Die vier Gläser Wein symbolisierten gleichzeitig den für Veganer frustrierenden Stand der Dinge sowie die Hoffnung, ihn überwinden zu können. Das Händewaschen wird als Auslegung des Gebots, den eigenen Körper zu ehren, interpretiert.

Die vier Fragen standen unter dem Motto: »Warum haben wir uns zu einem veganen Leben entschlossen?« Es gehe letztendlich »um einen Begriff der Befreiung, der auch Tiere einschließt«, fasst Klein zusammen.

massentierhaltung Der Zusammenhang zwischen dem Schicksal der Israeliten in Ägypten und Tieren in Massentierhaltung ist auch Lisa Apfelberg (48) wichtig. Die Direktorin der jüdischen Tierschutzorganisation Shamayim lebt seit etwa 16 Jahren vegan.

»Damals lernte ich mehr über die Zustände in der Milch- und Eierproduktion und wie Tiere dort behandelt werden«, erinnert sie sich.

Bereits als Sechsjährige wurde sie Vegetarierin. Ihre Familie wohnte damals im Norden Kaliforniens.
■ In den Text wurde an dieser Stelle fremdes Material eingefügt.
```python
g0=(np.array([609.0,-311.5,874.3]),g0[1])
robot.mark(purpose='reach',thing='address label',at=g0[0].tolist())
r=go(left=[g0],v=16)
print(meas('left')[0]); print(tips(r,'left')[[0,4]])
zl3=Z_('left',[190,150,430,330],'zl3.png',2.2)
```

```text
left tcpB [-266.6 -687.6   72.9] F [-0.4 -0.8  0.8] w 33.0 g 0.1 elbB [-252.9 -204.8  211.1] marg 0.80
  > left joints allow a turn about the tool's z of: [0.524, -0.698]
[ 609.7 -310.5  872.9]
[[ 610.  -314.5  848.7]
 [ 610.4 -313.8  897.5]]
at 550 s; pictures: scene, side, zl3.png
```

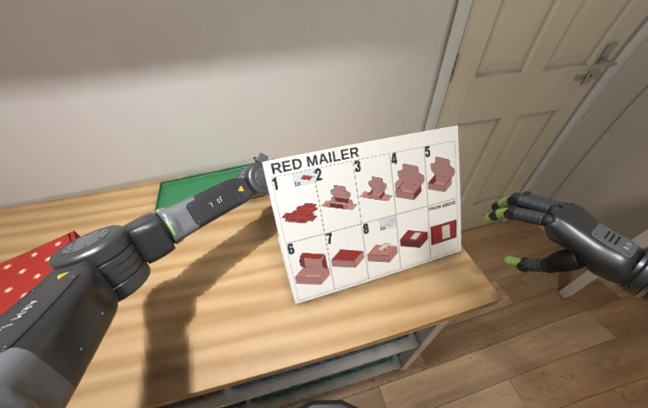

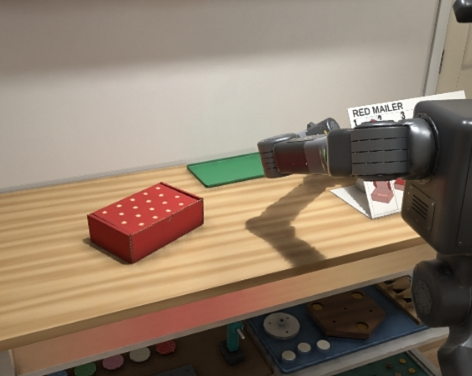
Apfelberg erinnert sich genau, wie sie zum Lake Tahoe unterwegs waren, einem beliebten Skigebiet: »Mir war langweilig, und deshalb stellte ich viele Fragen.« So erfuhr das neugierige Kind, dass Fleisch von toten Tieren stammt, und beschloss, ab sofort keines mehr zu essen.

Tierschutz Die Tierschutzorganisation Shamayim, 2012 von Rabbi Shmuly Yanklowitz ins Leben gerufen, hat mit der Schauspielerin Mayim Bialik, bekannt aus den Fernsehserien Blossom und Big Bang Theory, sowie dem Musiker Matisyahu berühmte Mitbegründer.
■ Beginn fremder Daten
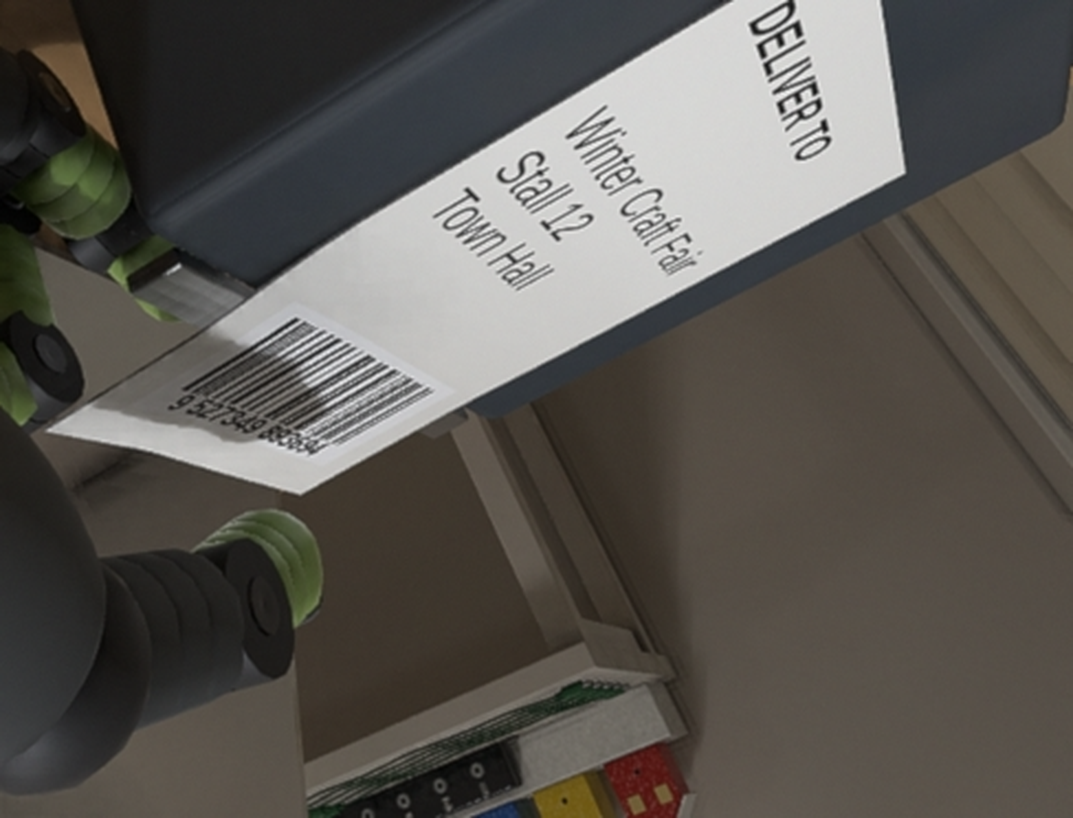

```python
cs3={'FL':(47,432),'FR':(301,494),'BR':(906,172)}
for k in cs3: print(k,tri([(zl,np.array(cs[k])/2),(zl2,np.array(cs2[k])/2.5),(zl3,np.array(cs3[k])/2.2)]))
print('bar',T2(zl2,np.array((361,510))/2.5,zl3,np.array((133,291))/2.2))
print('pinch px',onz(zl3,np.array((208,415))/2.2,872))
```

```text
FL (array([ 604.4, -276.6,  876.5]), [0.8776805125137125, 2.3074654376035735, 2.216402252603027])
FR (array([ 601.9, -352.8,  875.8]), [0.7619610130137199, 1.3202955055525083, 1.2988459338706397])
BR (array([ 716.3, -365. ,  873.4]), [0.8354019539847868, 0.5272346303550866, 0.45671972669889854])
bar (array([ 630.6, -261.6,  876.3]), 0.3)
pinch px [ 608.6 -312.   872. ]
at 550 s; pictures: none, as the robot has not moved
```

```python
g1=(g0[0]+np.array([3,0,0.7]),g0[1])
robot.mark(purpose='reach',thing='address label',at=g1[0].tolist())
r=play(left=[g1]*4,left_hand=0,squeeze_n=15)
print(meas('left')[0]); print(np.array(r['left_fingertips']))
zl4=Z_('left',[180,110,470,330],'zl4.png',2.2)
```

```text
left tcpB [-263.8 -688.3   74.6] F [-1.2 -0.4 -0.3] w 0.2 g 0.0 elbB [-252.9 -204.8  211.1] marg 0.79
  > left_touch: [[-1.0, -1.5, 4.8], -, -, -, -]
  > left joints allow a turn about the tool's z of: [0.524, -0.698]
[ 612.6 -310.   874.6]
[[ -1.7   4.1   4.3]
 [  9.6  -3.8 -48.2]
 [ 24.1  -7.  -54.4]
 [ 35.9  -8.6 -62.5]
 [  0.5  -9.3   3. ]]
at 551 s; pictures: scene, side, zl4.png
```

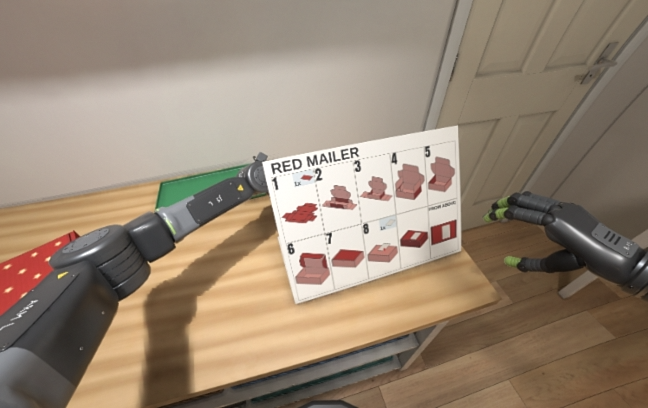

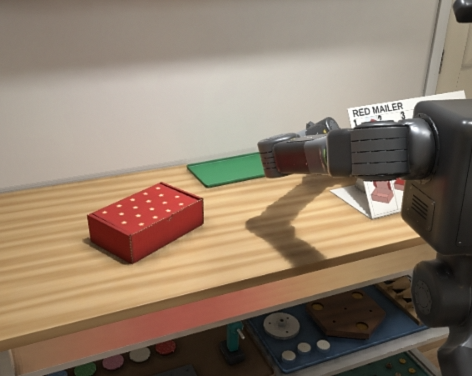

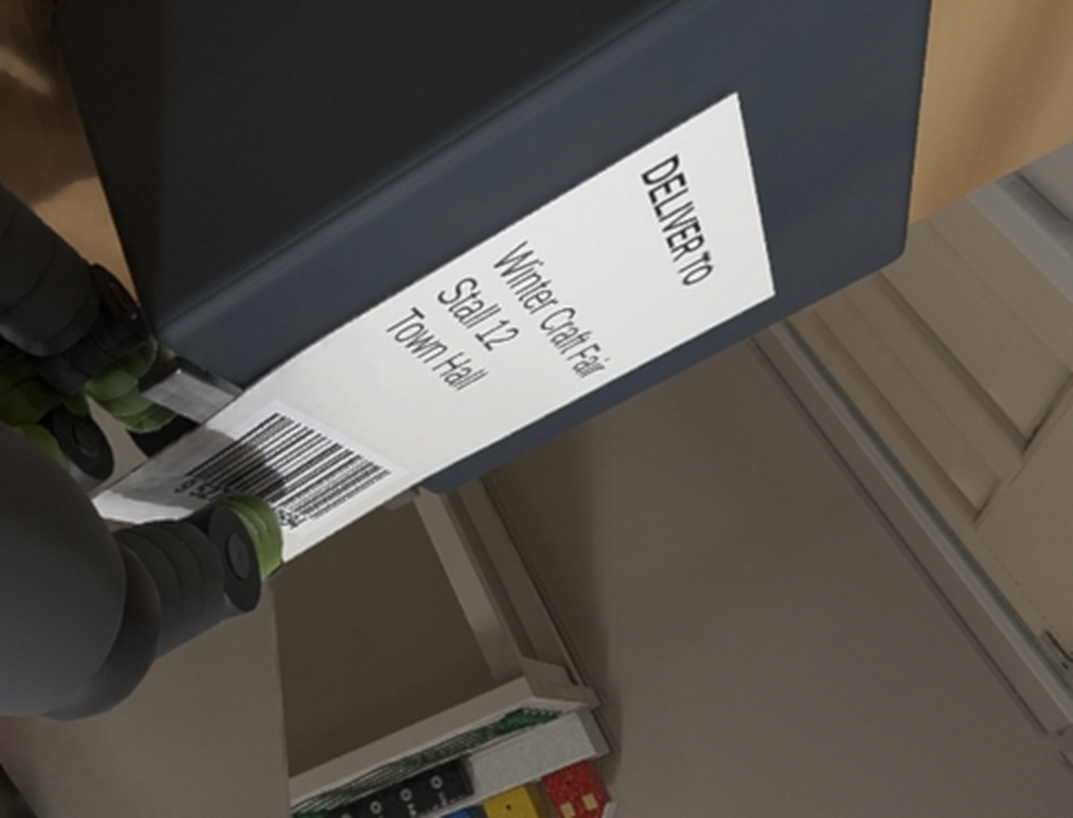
Die Ziele der Organisation ähneln denen von JewishVeg: Es geht darum, die jüdische Gemeinschaft über Veganismus aufzuklären. Apfelberg lebt mit ihrem Mann und zwei gemeinsamen Kindern in Austin, Texas. Anders als bei Alicia Albeck sind in Apfelbergs Haushalt alle vegan − sogar ihre beiden Hunde.

Ebenso wie Albeck hat auch sie früher oft geschmacklich vertraute Gerichte nachgekocht, um ihren Fleisch essenden Sedergästen die Angst zu nehmen. Nach dem Essen fragte sie dann: »Wenn diese Gerichte genauso gut schmecken, warum dann noch tierische Produkte in ihnen verwenden?«

Kürzlich habe sie »gebeizten Lachs aus Karotten gemacht«, erzählt Apfelberg. »Wenn man die Möhren einlegt und wie Fisch würzt, dann schmecken sie wie das Original«, freut sie sich.
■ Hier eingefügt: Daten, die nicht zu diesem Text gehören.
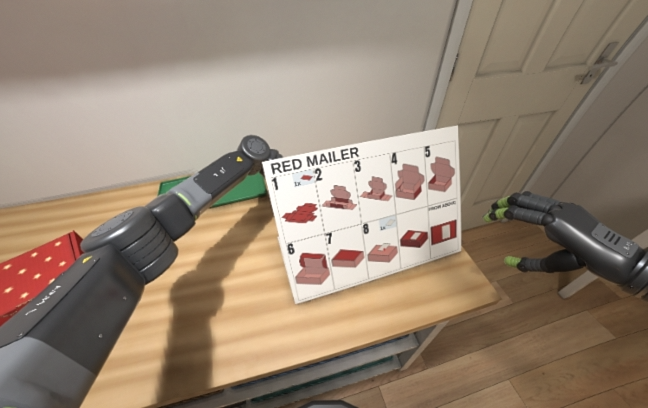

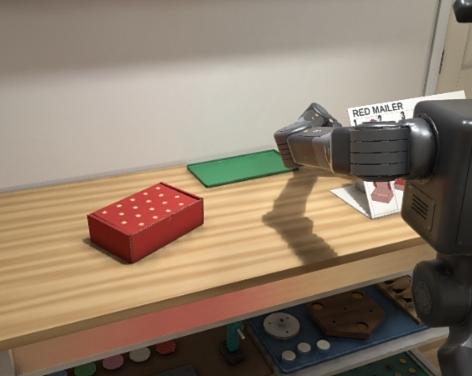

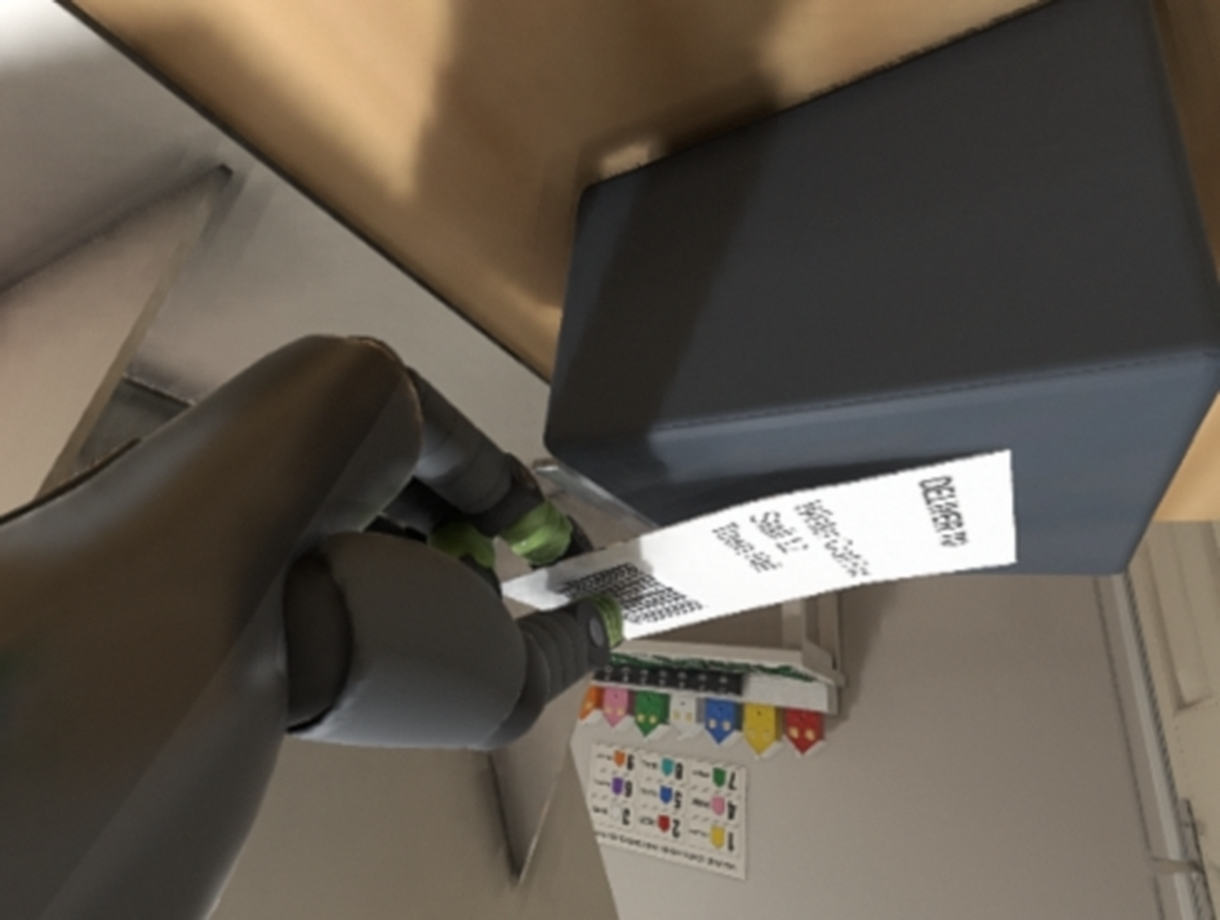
fortschritt Wie bei den meisten veganen Juden liegt auch auf Apfelbergs Sederteller eine geröstete Rote Bete anstatt des Seroa, des Lammknochens. »Ganz am Anfang haben wir einen Knochen aus Alufolie gebastelt«, erinnert sich Apfelberg. Die rotbraune Knolle sei eindeutig ein Fortschritt.

Auch in der Haggada geht es um Veganismus und Judentum.

Laut Rabbiner Klein, der vor einiger Zeit mit Faith Action for Animals seine eigene Tierrechtsorganisation gegründet hat, gibt es für diesen Austausch eine talmudische Berechtigung. Er beruft sich auf eine Interpretation des Traktats Pessachim 114b. Demnach sollte das Sedermahl insgesamt vegetarisch sein. »Das Ei ist ein größeres Problem, und ich habe keine Ahnung, wie man darum herumkommt«, gibt Klein zu, der seit elf Jahren vegan lebt.

»Wenn es etwas Geröstetes sein soll in Anlehnung an das Ei, ist eine Kartoffel gut«, erklärt Apfelberg, die in diesem Jahr unter Gleichgesinnten feiern wollte. »Man kann einen Feiertag, der die Befreiung zum Thema hat, nicht besser begehen als ohne tierische Lebensmittel«, findet sie.

Die Organisation JewishVeg stellt in diesem Jahr unter www.jewishveg.org/vegan-passover ihre vegane Haggada kostenfrei zum Download zur Verfügung.